2、経済状況、雇用状況の改善、コロナ状況の安定化による消費者自信のアップ

これらの状況が需要を加速させています。

 

3、需要>供給

売り物件が広告に出された途端に買われる、と言う状況が現在起こっており、供給が需要に追いついていません。

過去5年間の平均より24%供給が少ないのも、消費者心理を煽る状況となっております。

 

4、過去2−3年間様子を見ていたバイヤーが積極的にマーケットに参入

経済状況への不安、2019年度の選挙、2020年のコロナ等で、ここ数年間様子を見ていたバイヤーが、低金利も合わさって、ここぞとばかりに積極的に購入を考えており、また「FOMOーFear Of Missing Out」心理状況が、これに加速を加えています。

 

5、コロナによる住むエリアへの「意識変革」

コロナにより、生活スタイルへの変化が余儀なくされた事により、人々の自宅への定義・意識に変化が見られました。

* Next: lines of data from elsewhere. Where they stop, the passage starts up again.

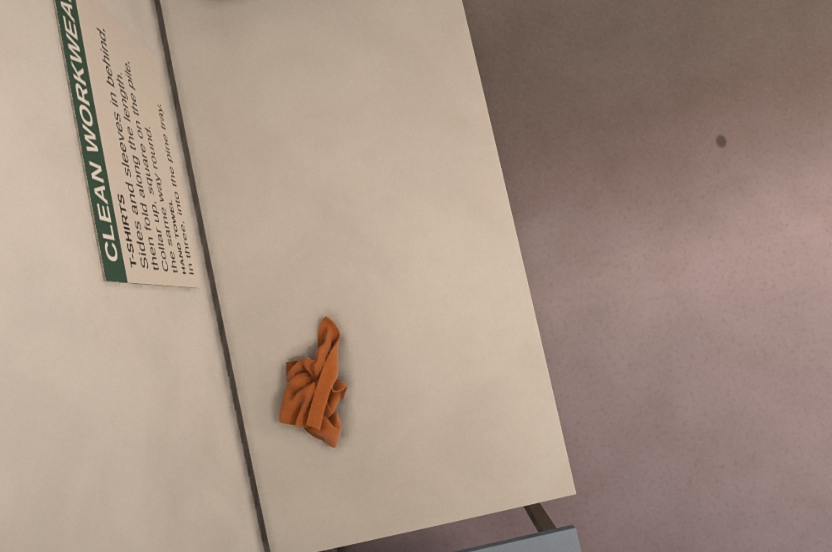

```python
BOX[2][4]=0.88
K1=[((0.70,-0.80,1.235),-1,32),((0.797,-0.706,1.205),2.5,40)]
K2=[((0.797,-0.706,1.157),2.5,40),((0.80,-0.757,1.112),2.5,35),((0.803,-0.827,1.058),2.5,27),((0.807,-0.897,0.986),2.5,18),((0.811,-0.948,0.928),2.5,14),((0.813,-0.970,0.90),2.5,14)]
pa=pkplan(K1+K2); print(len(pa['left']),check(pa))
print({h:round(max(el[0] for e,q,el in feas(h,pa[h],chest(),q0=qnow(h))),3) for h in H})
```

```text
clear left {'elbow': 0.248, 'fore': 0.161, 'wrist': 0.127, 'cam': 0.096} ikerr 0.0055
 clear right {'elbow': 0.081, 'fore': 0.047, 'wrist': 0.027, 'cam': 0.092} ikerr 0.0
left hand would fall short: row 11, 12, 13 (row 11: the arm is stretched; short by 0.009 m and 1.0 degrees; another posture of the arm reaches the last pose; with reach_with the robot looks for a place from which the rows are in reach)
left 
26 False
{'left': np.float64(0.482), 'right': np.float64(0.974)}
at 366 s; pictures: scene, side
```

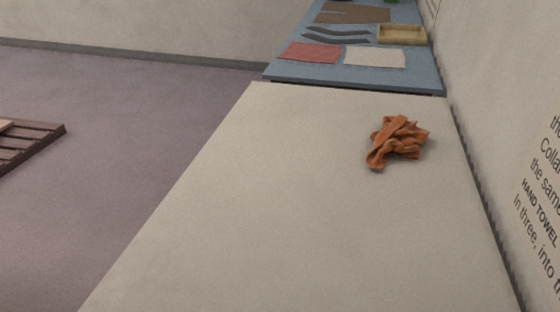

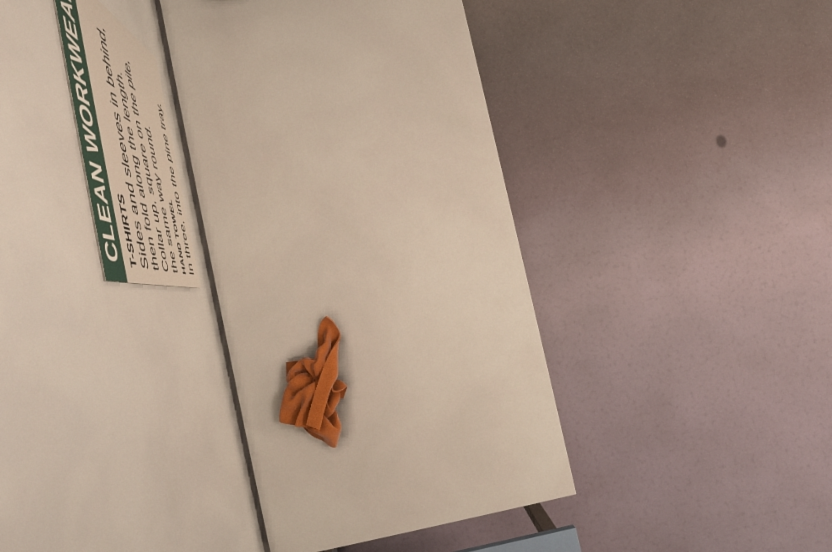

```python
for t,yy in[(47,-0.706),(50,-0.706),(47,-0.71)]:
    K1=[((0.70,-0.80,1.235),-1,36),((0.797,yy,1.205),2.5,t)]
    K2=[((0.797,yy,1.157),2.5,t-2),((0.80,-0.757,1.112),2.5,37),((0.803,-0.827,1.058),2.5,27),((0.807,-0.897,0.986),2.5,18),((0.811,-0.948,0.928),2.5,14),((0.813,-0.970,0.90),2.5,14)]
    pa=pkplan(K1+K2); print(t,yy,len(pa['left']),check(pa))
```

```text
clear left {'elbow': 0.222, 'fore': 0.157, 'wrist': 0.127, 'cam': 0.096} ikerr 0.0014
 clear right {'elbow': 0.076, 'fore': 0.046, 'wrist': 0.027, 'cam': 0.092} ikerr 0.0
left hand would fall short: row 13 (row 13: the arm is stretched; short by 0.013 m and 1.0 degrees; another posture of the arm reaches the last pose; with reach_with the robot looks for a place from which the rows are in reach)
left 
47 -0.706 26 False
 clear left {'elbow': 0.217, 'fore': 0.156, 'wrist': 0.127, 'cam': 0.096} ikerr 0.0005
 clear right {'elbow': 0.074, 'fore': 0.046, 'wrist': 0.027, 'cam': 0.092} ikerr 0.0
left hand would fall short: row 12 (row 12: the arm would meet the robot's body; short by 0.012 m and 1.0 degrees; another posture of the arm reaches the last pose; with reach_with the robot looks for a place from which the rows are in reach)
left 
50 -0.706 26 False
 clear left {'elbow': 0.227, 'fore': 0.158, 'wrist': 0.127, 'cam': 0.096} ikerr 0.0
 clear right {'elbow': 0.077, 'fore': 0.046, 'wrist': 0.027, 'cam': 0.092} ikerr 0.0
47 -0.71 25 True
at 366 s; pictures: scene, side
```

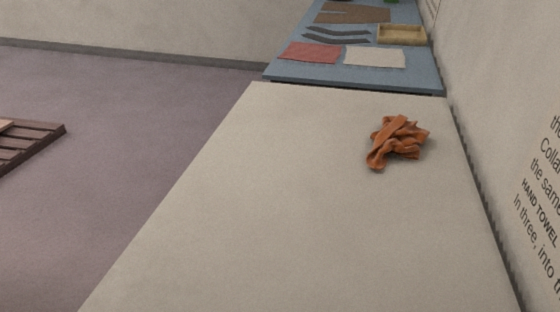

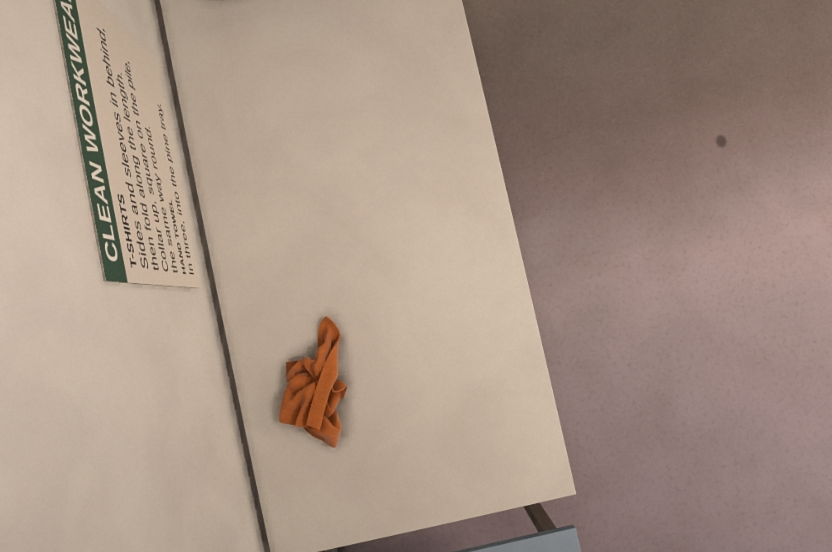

これまでは勤務先との距離が主要なポイントであったものが、コロナ禍で自宅で仕事をする事が日常となり、それにより、自宅周辺に 「公園がある」、「ビーチがある」、「ショッピングセンターがある」、「コーヒーショップがある」、と言う日常の生活をするのに便利でリラックスできる環境が「徒歩20分圏内にある」、と言うのが大切なポイントとなってきました。

コロナ状況が落ち着くと予想される来年以降、毎日の出勤が不必要になる新しい勤務形態が構築されていく事になると、人々の「どこに住むか?」「どの様な物件に住むか?」の意識変革により、住み替え、新規購入がさらに進んでいくでしょう。